Paul Celan nannte einmal den Grund dafür, dass er Gedichte schreibe: "um zu sprechen, um mich zu orientieren, um zu erkunden, wo ich mich befand und wohin es mit mir wollte, um mir Wirklichkeit zu entwerfen."
Mit diesen Worten können wir leben, wir können sie akzeptieren. Sie stören uns nicht. Sie sind nicht unbequem. Aber "positive Vorwärts-Perspektiven" in der Lyrik zu entwickeln als Forderung an die Dichter? Zugegeben: der Satz ist nach wie vor unbequem. Und damit typisch Arno Reinfrank!

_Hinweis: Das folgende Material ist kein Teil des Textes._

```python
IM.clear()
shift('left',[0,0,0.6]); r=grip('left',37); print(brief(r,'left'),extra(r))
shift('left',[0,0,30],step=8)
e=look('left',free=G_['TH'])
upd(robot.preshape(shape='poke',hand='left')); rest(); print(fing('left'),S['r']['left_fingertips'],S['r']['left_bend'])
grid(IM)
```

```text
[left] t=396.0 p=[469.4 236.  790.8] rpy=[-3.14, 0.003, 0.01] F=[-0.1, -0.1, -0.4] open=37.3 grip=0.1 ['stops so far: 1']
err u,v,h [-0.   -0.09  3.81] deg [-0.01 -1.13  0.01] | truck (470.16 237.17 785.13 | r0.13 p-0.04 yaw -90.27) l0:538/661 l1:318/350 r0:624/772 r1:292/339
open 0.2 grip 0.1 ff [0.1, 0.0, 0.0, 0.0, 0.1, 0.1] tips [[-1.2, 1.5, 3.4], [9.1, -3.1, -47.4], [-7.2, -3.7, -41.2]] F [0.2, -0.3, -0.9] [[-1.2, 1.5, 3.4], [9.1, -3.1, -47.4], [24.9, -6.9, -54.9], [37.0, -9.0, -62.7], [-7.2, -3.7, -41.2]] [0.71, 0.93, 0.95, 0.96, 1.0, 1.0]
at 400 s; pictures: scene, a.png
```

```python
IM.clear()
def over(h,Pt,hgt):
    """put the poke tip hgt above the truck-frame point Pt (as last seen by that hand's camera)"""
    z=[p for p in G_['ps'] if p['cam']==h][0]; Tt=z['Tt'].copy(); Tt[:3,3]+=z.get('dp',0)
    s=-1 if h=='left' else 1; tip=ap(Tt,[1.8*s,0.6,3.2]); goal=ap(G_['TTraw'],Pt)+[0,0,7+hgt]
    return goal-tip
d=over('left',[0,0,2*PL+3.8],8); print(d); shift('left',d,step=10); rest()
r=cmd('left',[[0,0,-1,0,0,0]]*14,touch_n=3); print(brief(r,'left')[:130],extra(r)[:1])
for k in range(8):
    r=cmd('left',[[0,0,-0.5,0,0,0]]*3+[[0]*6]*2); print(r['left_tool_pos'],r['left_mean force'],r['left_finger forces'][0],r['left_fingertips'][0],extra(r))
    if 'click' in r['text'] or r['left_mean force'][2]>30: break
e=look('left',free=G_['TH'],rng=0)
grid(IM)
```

Der Arno-Reinfrank-Literaturpreis ist wie ein Straßenschild: er hält die Erinnerung wach. Er ist und bleibt unbequem. Er mahnt uns, positive Vorwärts-Perspektiven zu entwickeln. Auch die Literaturförderung in Rheinland-Pfalz hat dies versucht. Wenn ich auf die Zeit seit 1993 zurückblicke, in der ich dafür mit verantwortlich war, so lässt sich vieles Positive aufführen: Ideen und Initiativen wurden geboren, aufgegriffen, umgesetzt, die Literaturszene in Rheinland-Pfalz und aus Rheinland-Pfalz hat sich in dieser Zeit eher stärker zu Wort gemeldet als zuvor, und wenn wir sie auch manchmal in Berlin suchen müssen: wir finden sie dort! Literaturförderung heißt aber auch: Synergien schaffen. Nur so kann das, was sich eher bescheiden zu entwickeln scheint, recht unbescheiden erfolgreich werden. Das betrifft auch die von mir stets geschätzte Zusammenarbeit mit der Stadt Speyer. Und die Unterstützung privater Initiativen wie der von Jeanette Koch, der wir als Stifterin diesen Preis zu verdanken haben.
Und da ich es gewohnt bin, sicherlich von drei Jahrzehnten der Bekanntschaft und Freundschaft mit Arno Reinfrank mit geprägt, in der Literaturförderung immer auch "positive Vor-wärts-Perspektiven" zu entwickeln, möchte ich die eingangs zitierte Formulierung unseres Bundespräsidenten ein wenig korrigieren. Ich würde sagen: Aus seltsamen Zufällen, plötzlichen Ideen und winzigen Skizzen können große Werke entstehen - und aus langjährigen Planungen, umfangreichen Zettelkästen und riesigen Ambitionen wird manchmal - ebenfalls sehr viel. Der Arno-Reinfrank-Literaturpreis gehört mit seiner Wachstumsrate dazu, da bin ich sicher. Jeanette Koch, vielen Dank, Herr Oberbürgermeister Schineller, Herr Bürgermeister Brohm: vielen Dank, Monika Rinck: herzlichen Glückwunsch!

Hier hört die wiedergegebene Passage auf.